Analysis of the Electromagnetic Pollution for a Pilot Region in Turkey

Özgür Genç, Mehmet Bayrak, Ercan Yaldiz


Faculty of Engineering and Architecture, Department of Electrical and Electronics Engineering, Selçuk University, Konya, Turkey.


Received November 10th, 2009; revised December 11th, 2009; accepted December 15th, 2009.

Keywords: Electromagnetic Pollution, Statistical Analysis, Electromagnetic Radiation


In this paper, electromagnetic (EM) pollution (or radiation) measurements in a transmitter region were performed and statistical analysis of values recorded for the EM sources causing pollution was carried out. The actual measurement values and the estimated values by the analysis model obtained through the statistical analysis were compared. EM radiation levels were measured in the districts of Turkish capital Ankara where cellular base stations and TV/Radio stations are densely populated. EM Radiation (EMR) levels were measured for the GSM900, GSM1800, UHF4, VHF4 and VHF5 stations for certain spectrum ranges under far-field conditions by utilizing isotropic field probe and selective spectrum analyzer. The obtained measurement levels were compared with the limit values given by International Commission for Non-Ionizing Radiation Protection (ICNIRP). The results are discussed, regarding both the obtained values that influence the measurements.

1. Introduction

The use of EMR for communication increased significantly in the recent years (radio, television and cellular) and consequently the environmental level of EMR has increased. The massive proliferation of mobile communications equipment raised a special concern regarding the safety of population and personnel exposed to radiofrequency (RF) radiation emitted by either the base-station antennas [1].

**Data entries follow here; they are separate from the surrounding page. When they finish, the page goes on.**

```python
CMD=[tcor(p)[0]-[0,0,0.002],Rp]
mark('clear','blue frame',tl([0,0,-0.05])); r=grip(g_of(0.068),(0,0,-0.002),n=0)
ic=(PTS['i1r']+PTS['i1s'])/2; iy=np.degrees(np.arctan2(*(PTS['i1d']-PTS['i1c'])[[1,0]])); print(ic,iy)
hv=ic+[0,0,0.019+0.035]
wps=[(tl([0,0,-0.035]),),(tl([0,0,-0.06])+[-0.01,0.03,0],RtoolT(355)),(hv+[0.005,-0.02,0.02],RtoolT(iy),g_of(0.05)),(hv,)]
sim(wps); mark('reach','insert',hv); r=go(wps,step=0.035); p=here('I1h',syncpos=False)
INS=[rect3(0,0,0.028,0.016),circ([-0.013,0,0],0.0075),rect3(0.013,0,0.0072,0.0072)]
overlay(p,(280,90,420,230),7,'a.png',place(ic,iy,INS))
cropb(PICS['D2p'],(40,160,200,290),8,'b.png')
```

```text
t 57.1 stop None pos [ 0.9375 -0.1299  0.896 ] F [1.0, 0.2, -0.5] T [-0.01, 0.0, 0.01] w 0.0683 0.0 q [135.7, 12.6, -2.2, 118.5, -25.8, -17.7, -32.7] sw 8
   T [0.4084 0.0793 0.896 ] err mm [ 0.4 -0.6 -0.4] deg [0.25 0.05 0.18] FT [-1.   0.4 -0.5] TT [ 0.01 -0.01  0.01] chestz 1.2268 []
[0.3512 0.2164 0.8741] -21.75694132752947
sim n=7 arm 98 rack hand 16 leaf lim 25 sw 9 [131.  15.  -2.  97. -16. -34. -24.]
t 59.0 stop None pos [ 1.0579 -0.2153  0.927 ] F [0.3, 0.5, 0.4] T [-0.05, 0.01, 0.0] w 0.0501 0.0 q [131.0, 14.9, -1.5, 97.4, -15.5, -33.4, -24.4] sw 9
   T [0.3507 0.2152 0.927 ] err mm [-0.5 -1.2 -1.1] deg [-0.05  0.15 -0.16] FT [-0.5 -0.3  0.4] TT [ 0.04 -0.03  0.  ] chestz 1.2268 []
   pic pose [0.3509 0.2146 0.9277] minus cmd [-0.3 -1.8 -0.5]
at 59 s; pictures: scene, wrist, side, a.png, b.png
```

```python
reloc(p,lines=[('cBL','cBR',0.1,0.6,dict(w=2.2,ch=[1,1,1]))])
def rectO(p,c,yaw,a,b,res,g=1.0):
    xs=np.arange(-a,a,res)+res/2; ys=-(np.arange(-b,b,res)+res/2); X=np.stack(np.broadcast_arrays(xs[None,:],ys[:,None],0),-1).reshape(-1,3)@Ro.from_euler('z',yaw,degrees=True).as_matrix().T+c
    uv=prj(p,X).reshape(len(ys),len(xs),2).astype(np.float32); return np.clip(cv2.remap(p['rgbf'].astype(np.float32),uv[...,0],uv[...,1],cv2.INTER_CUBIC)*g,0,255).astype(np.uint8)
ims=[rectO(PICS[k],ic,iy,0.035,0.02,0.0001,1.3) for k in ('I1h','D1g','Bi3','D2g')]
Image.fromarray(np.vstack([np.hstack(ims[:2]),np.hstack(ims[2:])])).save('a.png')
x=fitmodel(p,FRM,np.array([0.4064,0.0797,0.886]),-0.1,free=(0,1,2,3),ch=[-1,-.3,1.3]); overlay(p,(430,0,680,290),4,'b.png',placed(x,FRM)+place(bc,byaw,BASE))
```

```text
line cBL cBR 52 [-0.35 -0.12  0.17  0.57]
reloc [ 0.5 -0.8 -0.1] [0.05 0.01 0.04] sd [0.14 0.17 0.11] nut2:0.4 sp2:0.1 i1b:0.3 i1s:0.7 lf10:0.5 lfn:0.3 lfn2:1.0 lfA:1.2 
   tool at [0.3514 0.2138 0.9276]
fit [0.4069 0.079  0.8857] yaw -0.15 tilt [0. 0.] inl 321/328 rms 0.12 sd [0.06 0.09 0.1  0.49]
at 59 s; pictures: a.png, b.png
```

The potential health effects of EMR from the transmitters for broadcasting of radio/TV and mobile communication are the subject of on-going researches [2,3] and a significant amount of public debate. The distribution and levels of EM pollution in the crowded residential areas are very important.

Exposure standards for RF region of EM spectrum, applicable at national or international level give for the UHF and VHF band of interest the RMS electric field strength maximum accepted values as reference levels for occupational or population exposure [1] in the far field region of the sources.

EM pollution measurements within the scope of this study were executed in a chosen pilot region, the city centre of Ankara, Turkey. The measurements were specifically in Dikmen Caldagi Hill transmitter region where many EM pollution sources are located.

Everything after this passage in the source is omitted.